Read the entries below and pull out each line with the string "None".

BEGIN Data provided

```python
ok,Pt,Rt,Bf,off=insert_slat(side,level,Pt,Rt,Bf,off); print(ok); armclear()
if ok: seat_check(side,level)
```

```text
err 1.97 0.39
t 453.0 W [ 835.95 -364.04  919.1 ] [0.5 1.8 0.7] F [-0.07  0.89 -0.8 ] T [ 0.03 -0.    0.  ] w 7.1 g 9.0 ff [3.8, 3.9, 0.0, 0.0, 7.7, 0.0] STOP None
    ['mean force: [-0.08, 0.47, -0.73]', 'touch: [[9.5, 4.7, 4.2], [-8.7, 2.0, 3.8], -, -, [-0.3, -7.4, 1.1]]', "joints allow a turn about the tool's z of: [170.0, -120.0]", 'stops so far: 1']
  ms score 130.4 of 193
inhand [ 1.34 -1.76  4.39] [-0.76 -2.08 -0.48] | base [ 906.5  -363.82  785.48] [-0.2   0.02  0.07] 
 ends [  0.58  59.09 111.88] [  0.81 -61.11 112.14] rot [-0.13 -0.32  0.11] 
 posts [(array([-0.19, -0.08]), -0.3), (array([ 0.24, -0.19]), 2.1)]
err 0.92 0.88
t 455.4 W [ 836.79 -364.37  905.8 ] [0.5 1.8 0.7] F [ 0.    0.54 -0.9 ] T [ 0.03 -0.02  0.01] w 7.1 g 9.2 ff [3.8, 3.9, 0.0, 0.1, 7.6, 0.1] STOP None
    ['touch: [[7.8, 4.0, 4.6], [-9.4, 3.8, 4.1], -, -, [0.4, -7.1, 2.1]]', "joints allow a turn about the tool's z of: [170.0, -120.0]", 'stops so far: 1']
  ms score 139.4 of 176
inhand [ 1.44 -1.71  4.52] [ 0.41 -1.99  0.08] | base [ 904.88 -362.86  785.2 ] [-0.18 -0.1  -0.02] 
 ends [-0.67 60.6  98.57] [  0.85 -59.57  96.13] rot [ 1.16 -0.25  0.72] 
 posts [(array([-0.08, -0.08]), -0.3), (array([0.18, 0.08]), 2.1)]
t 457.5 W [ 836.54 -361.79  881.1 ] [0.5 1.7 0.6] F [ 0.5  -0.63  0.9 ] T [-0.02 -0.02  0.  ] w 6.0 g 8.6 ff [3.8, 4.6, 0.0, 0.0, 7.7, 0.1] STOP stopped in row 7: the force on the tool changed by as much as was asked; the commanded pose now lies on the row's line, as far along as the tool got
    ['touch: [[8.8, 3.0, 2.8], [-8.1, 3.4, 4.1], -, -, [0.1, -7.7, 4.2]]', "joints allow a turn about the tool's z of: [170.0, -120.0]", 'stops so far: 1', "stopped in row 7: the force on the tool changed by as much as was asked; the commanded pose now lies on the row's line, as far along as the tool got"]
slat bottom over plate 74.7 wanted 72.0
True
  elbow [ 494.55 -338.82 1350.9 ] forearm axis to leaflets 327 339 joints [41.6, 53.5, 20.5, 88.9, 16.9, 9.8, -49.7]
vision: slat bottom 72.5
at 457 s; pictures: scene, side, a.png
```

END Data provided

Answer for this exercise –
t 453.0 W [ 835.95 -364.04  919.1 ] [0.5 1.8 0.7] F [-0.07  0.89 -0.8 ] T [ 0.03 -0.    0.  ] w 7.1 g 9.0 ff [3.8, 3.9, 0.0, 0.0, 7.7, 0.0] STOP None
t 455.4 W [ 836.79 -364.37  905.8 ] [0.5 1.8 0.7] F [ 0.    0.54 -0.9 ] T [ 0.03 -0.02  0.01] w 7.1 g 9.2 ff [3.8, 3.9, 0.0, 0.1, 7.6, 0.1] STOP None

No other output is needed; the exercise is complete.